Voy andando por una transitada avenida peatonal y, a lo lejos, entre la riada incolora de personas, diviso a una chica muy blanca, de pelo corto y rojo, andrógina, que se ha detenido y me mira fijamente, con un gesto de absoluta serenidad y decisión. Contrasta con su pálido resplandor, un gran lunar negro en uno de sus pómulos. Está justo en mi camino; nos une una línea recta que es imposible esquivar. Si ladeo unos grados mi rumbo, ella corrige la desviación, sin moverse aparentemente. Cuando estamos más cerca, comienza a andar suave y pausadamente, mirándome a los ojos, con sus pupilas negras y brillantes.

Me ha cogido de los antebrazos para amortiguar el choque y, sin dejar de mirarme, como si estuviera viviendo en una realidad paralela a todos los demás transeúntes borrosos, ha empezado a abrazarme como nunca antes lo habían hecho, con sus brazos y sus labios. Así estamos eternamente, en medio de ninguna parte, con un remolino de seres difuminados a nuestro alrededor, indiferentes y ajenos a nuestro misterioso encuentro. Es un abrazo que abre de par en par los escondrijos más recónditos, que excita regiones cerebrales inexploradas, que apretuja las oquedades y recovecos para conformar un cuerpo sin fisuras, sin resquicios ni cavidades. Tengo la sensación de entrar en ella, o ella en mí, en una fusión en donde no hubiera sabido decir con certeza quién de los dos era yo. Desgastados los labios y succionado todo el aliento, cada uno sigue su camino, sin despedidas, sin palabras. Cuando me alejo, he girado en redondo para verla por última vez: me veo a mí mismo alejarme a lo lejos, y caigo en la cuenta, no sin cierto embeleso, que me he convertido en ella, con sus manos blancas y finas, sus pechos pequeños pero turgentes, y su cara nívea de niña con lunar negro. Nos hemos transferido hasta el más vergonzoso secreto, en código labial y táctil, y sobraba el limitado y restrictivo lenguaje. No importaba quiénes fuéramos.

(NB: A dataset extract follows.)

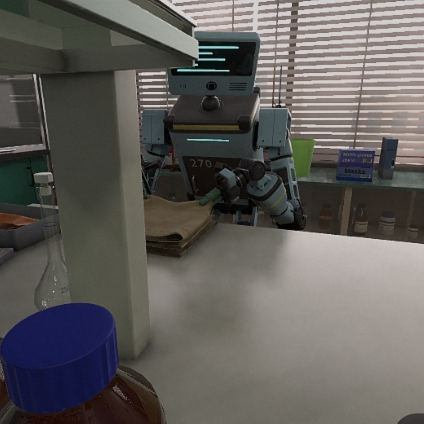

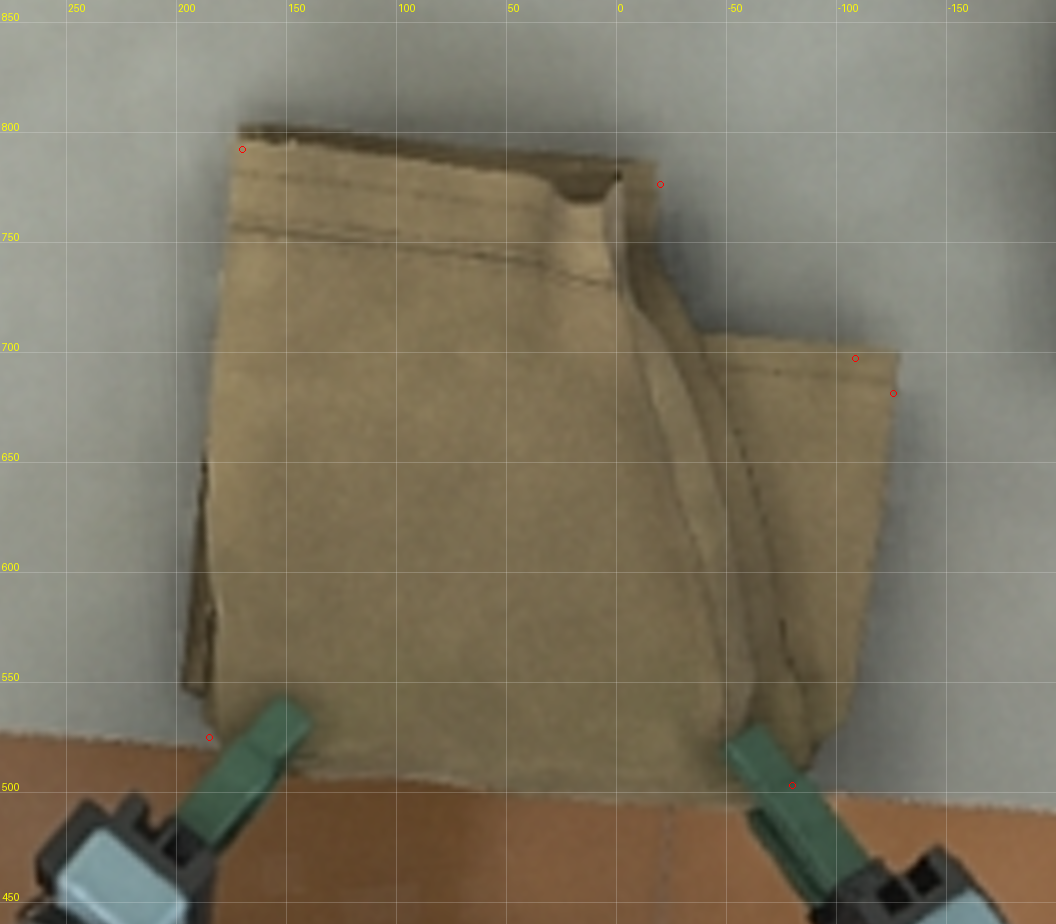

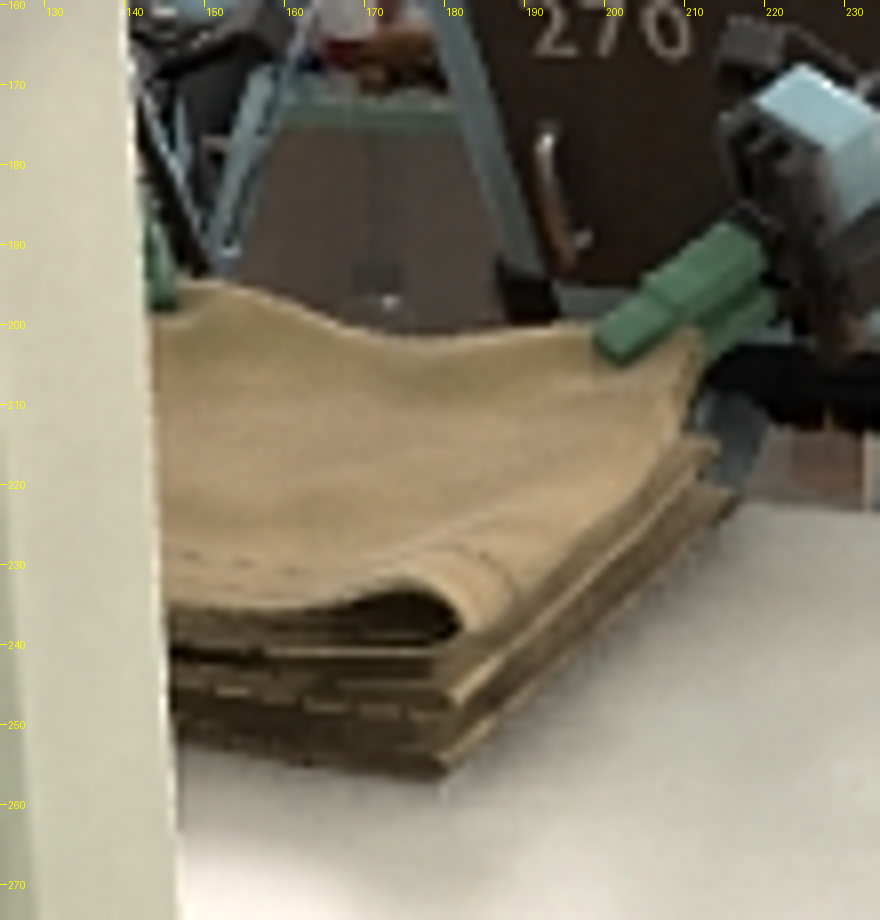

El fragmento, microrrelato, escena suelta (o como queráis llamarlo) anterior lo escribí hace un tiempo. Ni entonces ni después supe quiénes eran esas dos personas, por qué les sucedía eso, cuál era la causa de ese misterioso encuentro, dónde se encontraban, en qué época estaban viviendo. Ni tampoco sabía a ciencia cierta por qué escribí ese texto de un tirón y con la determinación y clarividencia de quien lo tiene tatuado en la cabeza y solo tiene que escupirlo. Todas mis novelas, publicadas e inéditas, tratan sobre el aislamiento y surgen del aislamiento. Pero gracias a la pandemia mundial (no al confinamiento, pues yo ya vivo en cuarentena desde hace un par de décadas) ahora por fin tengo las respuestas a todas esas preguntas. Sé perfectamente quiénes son, qué les pasa y dónde están, en qué momento histórico están viviendo, cuál es el título de la historia y el corazón que mueve toda la novela: Interdream. La trama no tiene una relación directa con la situación presente, aunque no se me habría ocurrido de no haber surgido este episodio piloto del apocalipsis que nos espera a la humanidad en unos pocas décadas. Llevo ya 100 páginas en dos semanas y este proyecto ya no tiene freno. Nunca había escrito tanto en tan poco tiempo. “No hay mal que por bien no venga”, “hay que sacarle el lado positivo a las cosas”, o si lo preferís: “todo escritor lleva un buitre dentro ansioso de carroña para inspirarse”.